А путь неблизкий предстоял: четыре дома,
Затем троллейбус, электричка, дальше лесом.
О чём же думал перед тем младой повеса?
В кальсонах полем по морозу неудобно.
Не потому, что как-то скованы движенья,
И что-то грации мешает, как танцору.
А просто можно отморозить. Помидоры
Опять же в поле. В этой драме положений
Не грел зипун, гармошка ныла: мол, не баре.
Но я дошёл, вот тёщин дом, родной, как в морге.
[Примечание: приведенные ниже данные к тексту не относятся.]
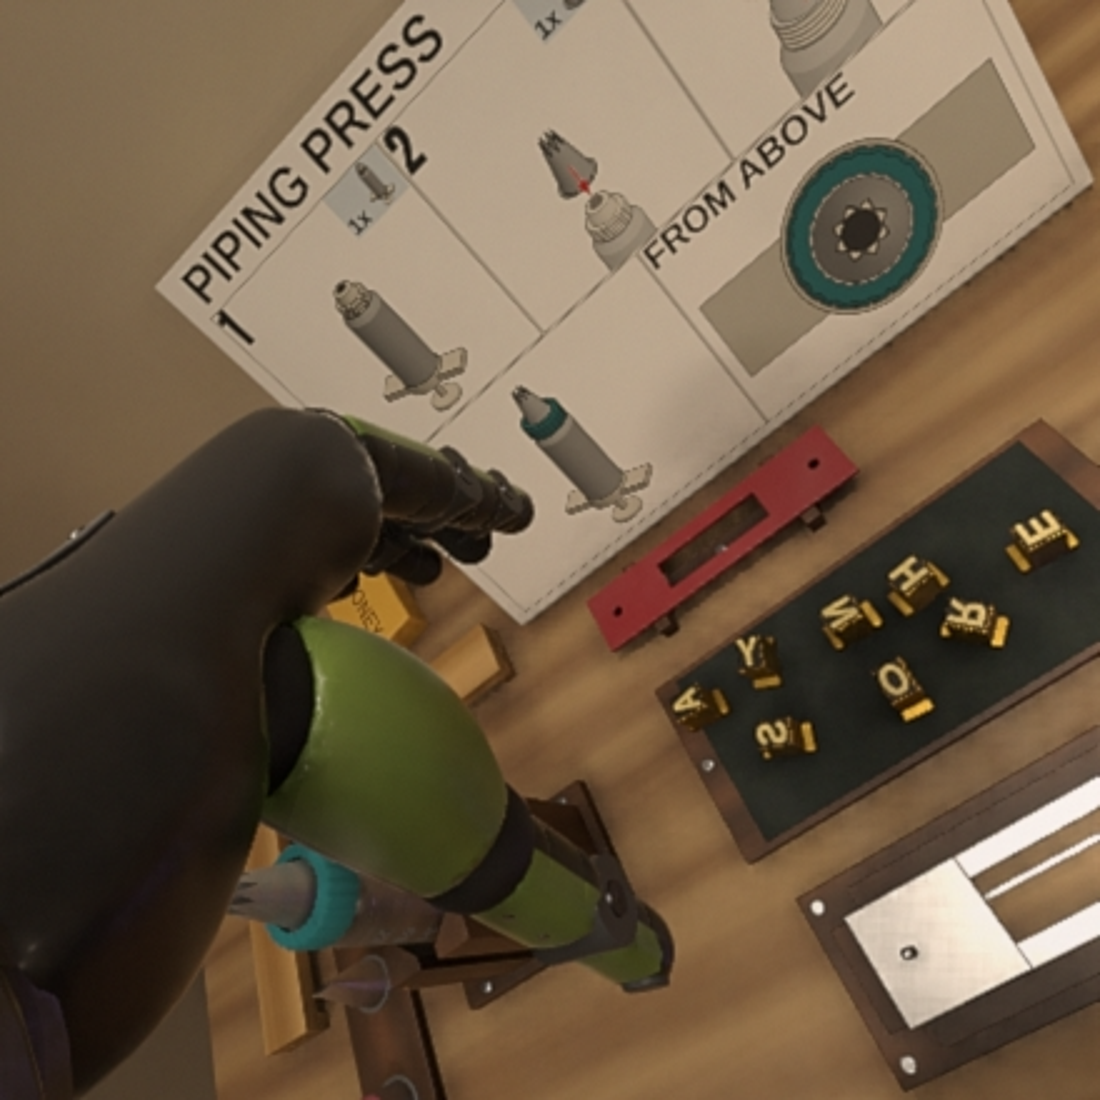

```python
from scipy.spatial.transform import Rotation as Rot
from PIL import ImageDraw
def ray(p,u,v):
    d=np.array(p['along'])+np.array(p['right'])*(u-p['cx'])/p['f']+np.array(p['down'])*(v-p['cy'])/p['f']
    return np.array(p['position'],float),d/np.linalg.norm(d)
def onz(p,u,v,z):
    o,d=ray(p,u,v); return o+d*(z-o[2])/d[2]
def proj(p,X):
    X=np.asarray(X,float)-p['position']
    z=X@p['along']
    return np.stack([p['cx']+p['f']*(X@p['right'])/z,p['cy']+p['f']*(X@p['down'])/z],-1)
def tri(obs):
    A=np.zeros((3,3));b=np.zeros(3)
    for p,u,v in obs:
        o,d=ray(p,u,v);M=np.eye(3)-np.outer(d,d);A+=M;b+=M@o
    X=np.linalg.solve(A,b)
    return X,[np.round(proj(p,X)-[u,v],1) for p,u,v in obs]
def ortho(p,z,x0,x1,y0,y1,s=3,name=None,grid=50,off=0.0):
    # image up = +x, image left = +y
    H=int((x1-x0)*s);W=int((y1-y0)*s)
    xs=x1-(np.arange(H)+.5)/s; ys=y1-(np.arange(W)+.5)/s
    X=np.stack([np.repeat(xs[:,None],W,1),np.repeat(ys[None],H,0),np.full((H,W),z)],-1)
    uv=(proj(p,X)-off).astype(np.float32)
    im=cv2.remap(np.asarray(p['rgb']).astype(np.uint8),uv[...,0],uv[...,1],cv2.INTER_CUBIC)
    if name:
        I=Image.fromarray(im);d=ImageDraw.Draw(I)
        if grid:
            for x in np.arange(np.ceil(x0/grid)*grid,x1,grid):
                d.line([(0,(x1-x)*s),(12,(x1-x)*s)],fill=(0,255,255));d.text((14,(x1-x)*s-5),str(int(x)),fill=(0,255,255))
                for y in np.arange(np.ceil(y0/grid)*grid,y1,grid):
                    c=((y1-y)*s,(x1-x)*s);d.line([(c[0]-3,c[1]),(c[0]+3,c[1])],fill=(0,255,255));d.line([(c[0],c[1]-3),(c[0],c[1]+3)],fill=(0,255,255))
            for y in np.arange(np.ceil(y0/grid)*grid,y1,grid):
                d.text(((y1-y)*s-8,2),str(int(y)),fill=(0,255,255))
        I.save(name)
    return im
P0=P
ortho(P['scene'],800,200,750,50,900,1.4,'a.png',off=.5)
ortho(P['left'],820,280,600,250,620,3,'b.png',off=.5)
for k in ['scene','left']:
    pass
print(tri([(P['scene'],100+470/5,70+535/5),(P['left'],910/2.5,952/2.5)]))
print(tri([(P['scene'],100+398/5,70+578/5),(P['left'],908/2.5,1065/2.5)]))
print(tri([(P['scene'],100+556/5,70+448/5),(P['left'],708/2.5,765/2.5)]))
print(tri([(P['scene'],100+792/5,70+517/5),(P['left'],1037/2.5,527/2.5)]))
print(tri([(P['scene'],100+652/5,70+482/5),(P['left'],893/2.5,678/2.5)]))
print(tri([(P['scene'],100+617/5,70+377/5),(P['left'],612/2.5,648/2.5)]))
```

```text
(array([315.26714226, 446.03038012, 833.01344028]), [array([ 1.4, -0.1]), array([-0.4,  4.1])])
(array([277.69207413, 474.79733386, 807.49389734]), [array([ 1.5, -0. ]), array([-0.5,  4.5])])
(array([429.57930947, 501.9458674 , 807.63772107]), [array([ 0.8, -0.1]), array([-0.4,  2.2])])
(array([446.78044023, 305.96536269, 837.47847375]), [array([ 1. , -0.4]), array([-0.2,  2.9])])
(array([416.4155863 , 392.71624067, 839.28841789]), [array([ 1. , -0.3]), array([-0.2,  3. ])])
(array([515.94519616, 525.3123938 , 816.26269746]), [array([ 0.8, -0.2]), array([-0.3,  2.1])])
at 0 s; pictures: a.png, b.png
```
Я ощущал себя, как будто Рихард Зорге
Средь камикадзе с тамагочи в суши-баре...
А дальше помню здесь, а там – уже иначе.
Суббота, пятница, прощённый целовальник,
Золовки в бане, пьяный тёщин умывальник,
Что выбегал из спальни прятаться на даче.
Сжигали чучело. Как раз за сельсоветом.
Прощали каждого, кто вырваться не в силах.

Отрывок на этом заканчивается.